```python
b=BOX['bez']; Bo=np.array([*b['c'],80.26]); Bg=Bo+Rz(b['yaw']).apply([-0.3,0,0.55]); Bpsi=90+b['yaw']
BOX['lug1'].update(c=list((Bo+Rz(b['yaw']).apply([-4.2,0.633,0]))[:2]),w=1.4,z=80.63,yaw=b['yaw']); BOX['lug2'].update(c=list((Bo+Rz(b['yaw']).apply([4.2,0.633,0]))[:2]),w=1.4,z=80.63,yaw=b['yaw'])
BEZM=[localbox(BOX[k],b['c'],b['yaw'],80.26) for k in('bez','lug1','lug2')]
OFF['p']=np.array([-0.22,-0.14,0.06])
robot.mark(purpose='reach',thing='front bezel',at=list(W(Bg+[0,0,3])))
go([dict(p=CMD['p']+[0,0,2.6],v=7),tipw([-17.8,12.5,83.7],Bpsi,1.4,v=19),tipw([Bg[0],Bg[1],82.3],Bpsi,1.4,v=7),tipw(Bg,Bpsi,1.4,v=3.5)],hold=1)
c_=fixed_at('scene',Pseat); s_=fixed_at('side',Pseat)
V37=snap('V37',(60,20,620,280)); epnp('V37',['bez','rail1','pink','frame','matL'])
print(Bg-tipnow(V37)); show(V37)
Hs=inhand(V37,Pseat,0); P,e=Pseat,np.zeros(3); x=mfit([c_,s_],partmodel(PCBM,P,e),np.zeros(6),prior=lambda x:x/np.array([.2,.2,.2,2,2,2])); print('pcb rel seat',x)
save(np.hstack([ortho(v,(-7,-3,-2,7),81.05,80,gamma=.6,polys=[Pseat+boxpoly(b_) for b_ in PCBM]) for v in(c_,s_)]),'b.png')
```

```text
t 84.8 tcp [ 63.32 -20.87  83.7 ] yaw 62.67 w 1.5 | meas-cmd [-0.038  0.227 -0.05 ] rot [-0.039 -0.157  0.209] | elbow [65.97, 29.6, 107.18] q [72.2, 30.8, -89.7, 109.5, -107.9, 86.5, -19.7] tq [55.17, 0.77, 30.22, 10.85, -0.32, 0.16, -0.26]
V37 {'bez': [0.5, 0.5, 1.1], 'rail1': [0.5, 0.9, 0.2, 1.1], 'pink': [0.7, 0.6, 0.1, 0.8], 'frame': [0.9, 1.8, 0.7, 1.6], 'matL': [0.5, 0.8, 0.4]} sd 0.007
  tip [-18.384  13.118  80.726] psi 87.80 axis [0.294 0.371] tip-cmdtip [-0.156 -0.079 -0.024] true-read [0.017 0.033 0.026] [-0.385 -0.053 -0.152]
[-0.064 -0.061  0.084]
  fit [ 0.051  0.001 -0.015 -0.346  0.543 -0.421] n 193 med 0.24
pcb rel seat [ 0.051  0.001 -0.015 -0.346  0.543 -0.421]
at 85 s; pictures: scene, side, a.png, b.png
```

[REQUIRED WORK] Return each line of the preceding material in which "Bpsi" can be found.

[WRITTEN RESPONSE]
b=BOX['bez']; Bo=np.array([*b['c'],80.26]); Bg=Bo+Rz(b['yaw']).apply([-0.3,0,0.55]); Bpsi=90+b['yaw']
go([dict(p=CMD['p']+[0,0,2.6],v=7),tipw([-17.8,12.5,83.7],Bpsi,1.4,v=19),tipw([Bg[0],Bg[1],82.3],Bpsi,1.4,v=7),tipw(Bg,Bpsi,1.4,v=3.5)],hold=1)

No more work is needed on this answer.